We should be careful of starting to use materials like these with no further study or testing. There is a risk we might end up looking like the guys who brushed their teeth with radium or used a portable x-ray video machine to examine their kids' feet at the shoe store.
I agree with the call for caution regarding nanotech safety in general.
Firstly, as a technical nitpick, osmosis by definition is the diffusion of water across semi-permeable membranes. Stuff that is not water cannot move by osmosis. What you are worried about is stuff like the coating being able to just diffuse through your skin.
That said, having trawled through the companies literature [1], they actually only claim micron scale particles. For reference, your cells are typically 70-100 microns in diameter, so these particles are still comparatively huge. They are likely larger than most bacteria you will see.
Furthermore, since they are both hydro and fat phobic, they'd almost certainly have a very hard time diffusing your your skin, since your live cells have membranes made of (basically) fat, and then enclose a space that is mostly water.
From Wikipedia: "Osmosis is the net movement of solvent molecules through a partially permeable membrane into a region of higher solute concentration, in order to equalize the solute concentrations on the two sides." (http://en.wikipedia.org/wiki/Osmosis)
From dictionary.com: "
the tendency of a fluid, usually water, to pass through a semipermeable membrane into a solution where the solvent concentration is higher, thus equalizing the concentrations of materials on either side of the membrane." (http://dictionary.reference.com/browse/osmosis?s=t)
Nanoparticles would be the solute in this case. (If a foreign substance, and not water, were the solvent, you'd have problems regardless of how tiny the solent's particles were.)
Excellent points, and well explained. People who are smarter and more knowledgeable than I are certainly better qualified to put context around the significance of nano-tech. Regardless, It seems as though we are at or near a new nano-technology frontier.
I confess to knowing absolutely zero about it, but I also think the possibilities are fascinating, and worthy of both tremendous skepticism and awe at the same time.

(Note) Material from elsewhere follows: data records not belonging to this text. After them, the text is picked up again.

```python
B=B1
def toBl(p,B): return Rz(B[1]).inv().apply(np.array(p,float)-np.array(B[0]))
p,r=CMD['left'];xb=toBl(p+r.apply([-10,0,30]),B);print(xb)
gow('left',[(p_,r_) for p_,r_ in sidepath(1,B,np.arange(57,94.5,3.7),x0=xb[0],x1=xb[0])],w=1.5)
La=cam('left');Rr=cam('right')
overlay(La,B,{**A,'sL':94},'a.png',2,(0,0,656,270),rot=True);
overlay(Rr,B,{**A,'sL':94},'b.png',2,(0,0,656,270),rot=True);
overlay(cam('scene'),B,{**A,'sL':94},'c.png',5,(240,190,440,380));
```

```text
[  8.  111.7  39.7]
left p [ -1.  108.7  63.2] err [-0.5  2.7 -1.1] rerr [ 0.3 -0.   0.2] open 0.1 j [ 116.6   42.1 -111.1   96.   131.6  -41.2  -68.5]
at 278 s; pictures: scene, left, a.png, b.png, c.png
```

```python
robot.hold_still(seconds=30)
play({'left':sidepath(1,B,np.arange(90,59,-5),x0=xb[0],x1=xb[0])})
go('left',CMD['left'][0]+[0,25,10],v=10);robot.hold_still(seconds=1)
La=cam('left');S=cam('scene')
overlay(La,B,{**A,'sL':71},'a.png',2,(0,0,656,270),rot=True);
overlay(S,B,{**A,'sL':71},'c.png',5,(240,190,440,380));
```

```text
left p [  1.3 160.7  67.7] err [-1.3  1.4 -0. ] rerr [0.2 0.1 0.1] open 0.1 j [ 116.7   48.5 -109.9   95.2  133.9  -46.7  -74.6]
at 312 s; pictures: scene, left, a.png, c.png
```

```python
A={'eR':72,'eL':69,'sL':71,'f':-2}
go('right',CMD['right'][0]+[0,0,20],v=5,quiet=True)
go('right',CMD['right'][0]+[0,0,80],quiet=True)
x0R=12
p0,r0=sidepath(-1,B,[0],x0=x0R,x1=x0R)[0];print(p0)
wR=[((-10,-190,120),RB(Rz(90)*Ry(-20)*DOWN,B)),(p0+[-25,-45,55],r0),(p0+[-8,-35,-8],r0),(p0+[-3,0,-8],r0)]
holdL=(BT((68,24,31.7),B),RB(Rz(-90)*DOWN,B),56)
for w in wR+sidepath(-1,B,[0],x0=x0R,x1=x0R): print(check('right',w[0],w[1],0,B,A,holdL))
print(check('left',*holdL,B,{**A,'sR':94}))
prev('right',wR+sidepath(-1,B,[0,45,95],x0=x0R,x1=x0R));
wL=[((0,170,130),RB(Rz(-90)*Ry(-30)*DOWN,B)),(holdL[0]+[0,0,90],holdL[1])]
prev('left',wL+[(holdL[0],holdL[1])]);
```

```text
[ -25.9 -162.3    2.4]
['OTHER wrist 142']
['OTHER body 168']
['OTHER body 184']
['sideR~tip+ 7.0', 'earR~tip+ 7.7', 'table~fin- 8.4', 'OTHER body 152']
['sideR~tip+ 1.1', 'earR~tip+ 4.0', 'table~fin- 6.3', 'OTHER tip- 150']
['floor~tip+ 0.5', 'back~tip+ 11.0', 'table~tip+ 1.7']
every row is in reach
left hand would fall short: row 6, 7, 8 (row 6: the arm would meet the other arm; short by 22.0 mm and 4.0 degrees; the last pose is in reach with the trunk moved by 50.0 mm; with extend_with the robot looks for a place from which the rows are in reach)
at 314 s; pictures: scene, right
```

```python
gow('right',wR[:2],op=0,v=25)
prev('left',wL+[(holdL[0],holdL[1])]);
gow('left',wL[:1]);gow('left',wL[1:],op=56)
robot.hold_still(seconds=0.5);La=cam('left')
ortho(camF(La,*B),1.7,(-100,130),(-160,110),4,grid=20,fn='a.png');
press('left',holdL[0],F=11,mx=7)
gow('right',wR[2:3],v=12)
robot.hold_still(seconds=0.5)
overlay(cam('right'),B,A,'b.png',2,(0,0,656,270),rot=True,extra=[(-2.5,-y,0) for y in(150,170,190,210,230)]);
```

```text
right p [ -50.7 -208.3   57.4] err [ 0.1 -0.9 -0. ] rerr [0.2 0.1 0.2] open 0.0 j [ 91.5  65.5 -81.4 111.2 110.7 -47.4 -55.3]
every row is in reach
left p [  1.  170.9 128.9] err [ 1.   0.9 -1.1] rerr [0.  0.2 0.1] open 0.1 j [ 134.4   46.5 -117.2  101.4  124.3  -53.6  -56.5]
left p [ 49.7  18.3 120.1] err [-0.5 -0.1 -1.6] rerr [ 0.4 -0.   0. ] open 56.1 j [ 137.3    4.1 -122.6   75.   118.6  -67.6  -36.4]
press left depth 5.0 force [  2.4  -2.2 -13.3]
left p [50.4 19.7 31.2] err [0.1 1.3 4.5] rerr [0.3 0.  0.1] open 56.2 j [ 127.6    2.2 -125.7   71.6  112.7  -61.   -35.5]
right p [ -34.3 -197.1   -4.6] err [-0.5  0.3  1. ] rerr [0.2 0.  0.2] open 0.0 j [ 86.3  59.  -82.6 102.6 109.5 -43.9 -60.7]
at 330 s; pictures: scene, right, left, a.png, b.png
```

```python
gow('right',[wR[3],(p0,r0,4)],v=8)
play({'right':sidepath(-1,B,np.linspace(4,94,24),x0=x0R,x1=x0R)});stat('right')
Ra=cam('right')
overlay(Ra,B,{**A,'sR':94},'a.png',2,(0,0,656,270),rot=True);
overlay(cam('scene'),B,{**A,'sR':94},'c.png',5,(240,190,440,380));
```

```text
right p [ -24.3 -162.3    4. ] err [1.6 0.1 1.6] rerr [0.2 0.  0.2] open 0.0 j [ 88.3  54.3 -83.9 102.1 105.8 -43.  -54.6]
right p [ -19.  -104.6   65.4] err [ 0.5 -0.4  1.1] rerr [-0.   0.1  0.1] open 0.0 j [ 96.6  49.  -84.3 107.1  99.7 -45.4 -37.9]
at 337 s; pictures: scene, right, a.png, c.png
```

It is a better approach when one knows nothing of a subject to rather ask questions than make statements (bordering on sensationalism). I don't disagree that one needs to be skeptical.
> The material can probably get into your body by osmosis alone.
Correction: only water can get into a cell through osmosis; the term you're looking for is actually passive transport.
Apart from semantics, nanoparticles are known to cause serious health problems. Asbestos fibers, which are very thin and on the same scale as the nanosilicate shown here, have been all over the news for causing cancer due to disruption of normal cell activity. Fiberglass, which is insulation made of very thin silica fibers, can cause lung problems.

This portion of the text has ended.